Smoking Pork Picnics

Pork Picnic, Seasoned Well With a Rub, and Just Positioned on my Weber Smokey Mountain Cooker

When you finally try it, you'll find that smoking pork picnics takes more than a little time out of your day. They take a l-o-n-g time! But the wait is worth it!

The pork picnic roast, also known as a pork shoulder, picnic shoulder, shoulder picnic, and arm picnic, must have been designed for smoking. There's a lot of fat and connective tissue that adds moistness and flavor to the meat.





The bone helps hold the cut together when it's fall-apart tender. And the price is right. This is one of the least expensive cuts of pork (or meat, for that matter) around!
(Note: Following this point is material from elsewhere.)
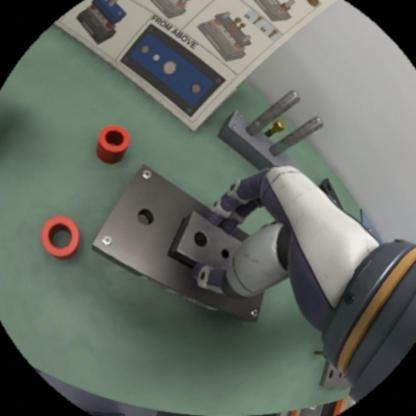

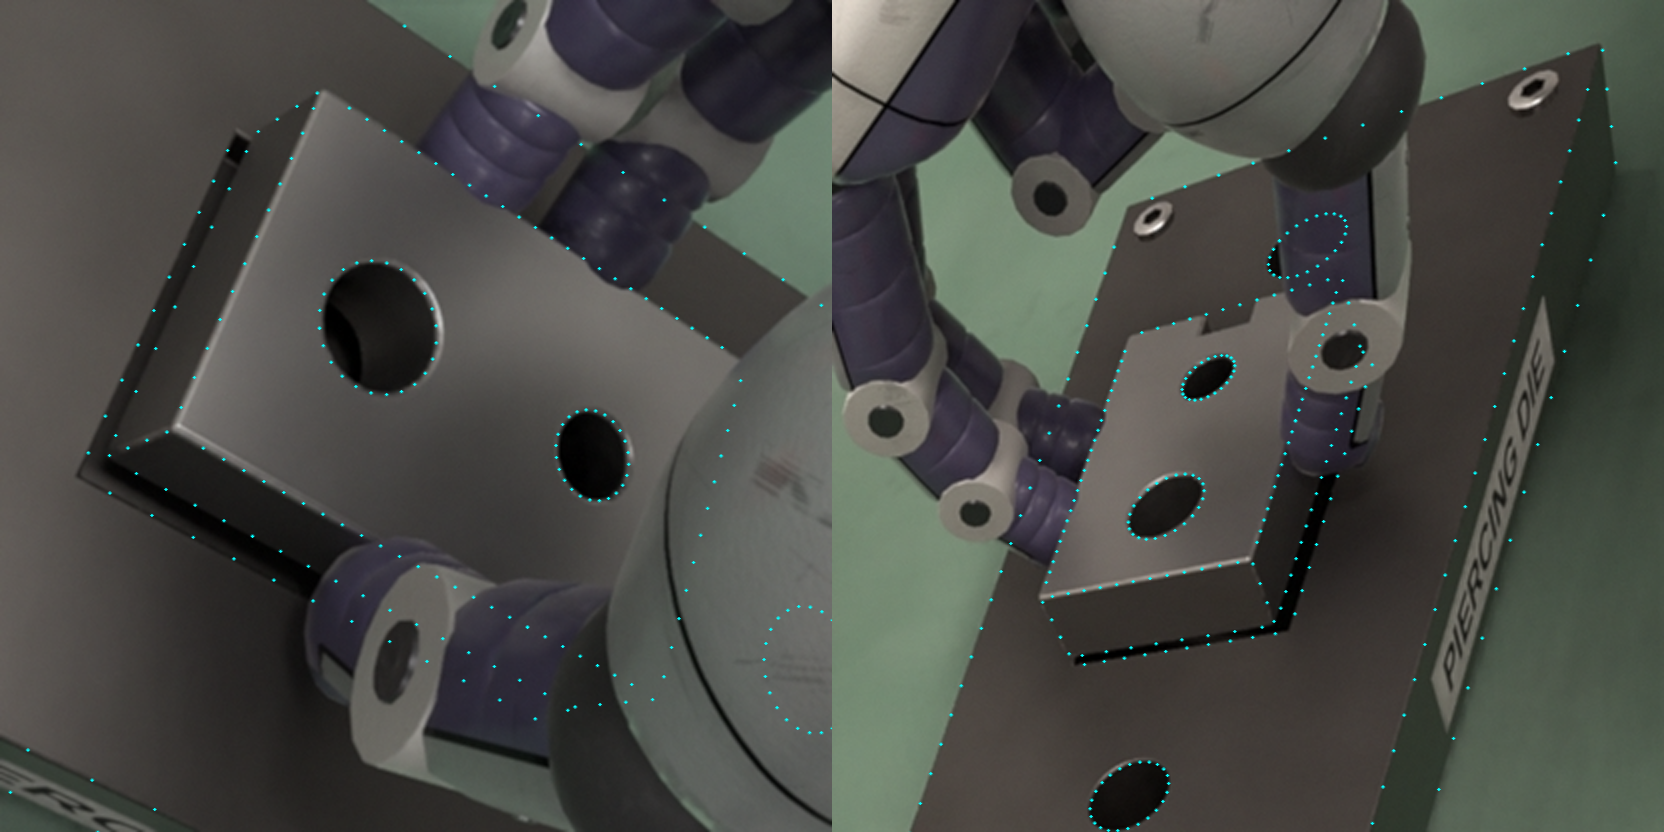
Smoking Pork Picnics With Charcoal

Before the meat hits the smoker, it needs to be prepared and seasoned. Removing some of the skin and fat, followed by seasoning with an injectable liquid and a dry rub is all that's needed.

With charcoal, the trick is to set up the coals so they do a progressive burn. This is accomplished by placing most of the briquettes into the smoker unlit, mixing a few hardwood chunks in to add smoke. Then, a layer of burning charcoal is scattered on top. The unlit briquettes catch fire, then slowly burn down to the bottom of the pile.
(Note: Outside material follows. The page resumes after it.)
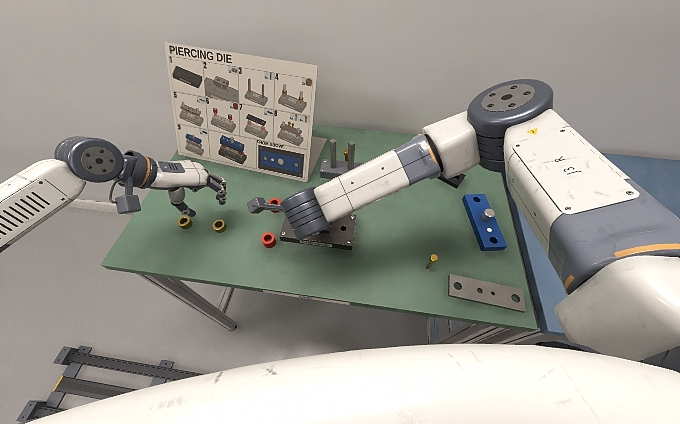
Using this method with a Weber Smokey Mountain smoker, it's possible to get burns up to 12 hours long.


Right now, as I'm writing this, I'm smoking a pork picnic on my Weber. It's been cooking for 7hours, 38 minutes, and the temperature is at 229 degrees Fahrenheit. I should be able to get at least a couple more hours out of the charcoal before I need to add more.




By managing the burning charcoal in a water smoker, the cooking temperature can be kept above the boiling point of water, with the water in the pan providing steam for a moist cooking environment. By keeping the smoker temperature between 225 and 250 degrees, the pork picnic shoulder will take 1 to 1-1/2 hours per pound to finish. Adjust the air vents to regulate the temperature of the smoker. Use an accurate thermometer to keep track of the smoke chamber temperature, too.
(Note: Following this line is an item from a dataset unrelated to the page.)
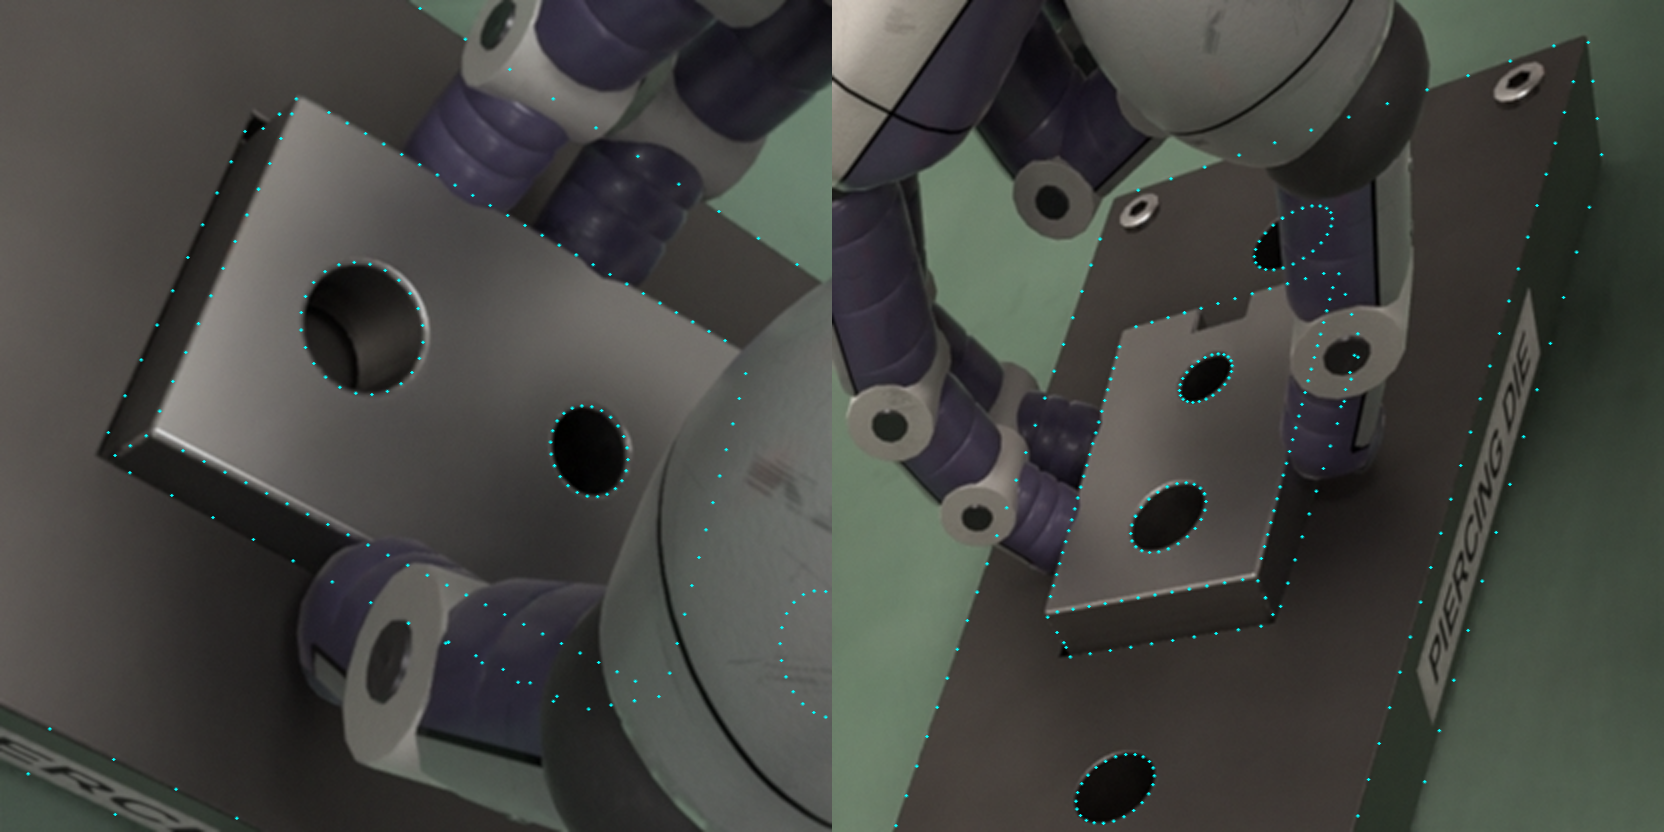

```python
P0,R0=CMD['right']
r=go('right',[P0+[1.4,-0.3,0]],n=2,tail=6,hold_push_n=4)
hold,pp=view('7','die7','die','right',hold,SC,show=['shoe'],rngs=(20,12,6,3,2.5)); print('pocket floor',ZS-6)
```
Cooking at a lower temperature allows smoke flavor to penetrate the meat more deeply, but will also require a longer cooking time. Meat absorbs smoke until it reaches a certain temperature, around 150 degrees. After that, the smoke will remain on the surface. By smoking pork picnics for the first few hours at a lower temperature, say around 200 degrees, then raising the temperature up around 235 degrees, the shoulder will get good internal smoke flavor and will finish in a decent amount of time.

When the internal temperature of the pork picnic reaches about 195 degrees Fahrenheit, give it the fork test. Insert a table fork and give it a twist. If the meat tears, but it takes a little force, it's about right for slicing. When the fork twists easily and the meat seems to shred, it's time to pull it off for pulled pork.

One last thing. When the meat is done to your liking, remove it from the smoker and wrap it in a couple layers of aluminum foil. Then place the pork shoulder in a dry cooler, covered with a couple of large towels or a blanket, for an hour or two. The meat will be much juicier if you do this.

Before serving, separate the meat from the bone and remove all the fat and other unappetizing things you might find. Then, with a couple of big serving forks, shred it to pieces. I like to drizzle on a little cider vinegar after it's shredded. Serve with bread or buns and some crispy coleslaw. It's traditional to top the meat with some slaw before the top of the bun put in place. Enjoy!

That's how smoking pork picnics is done. It's not difficult...just takes a while!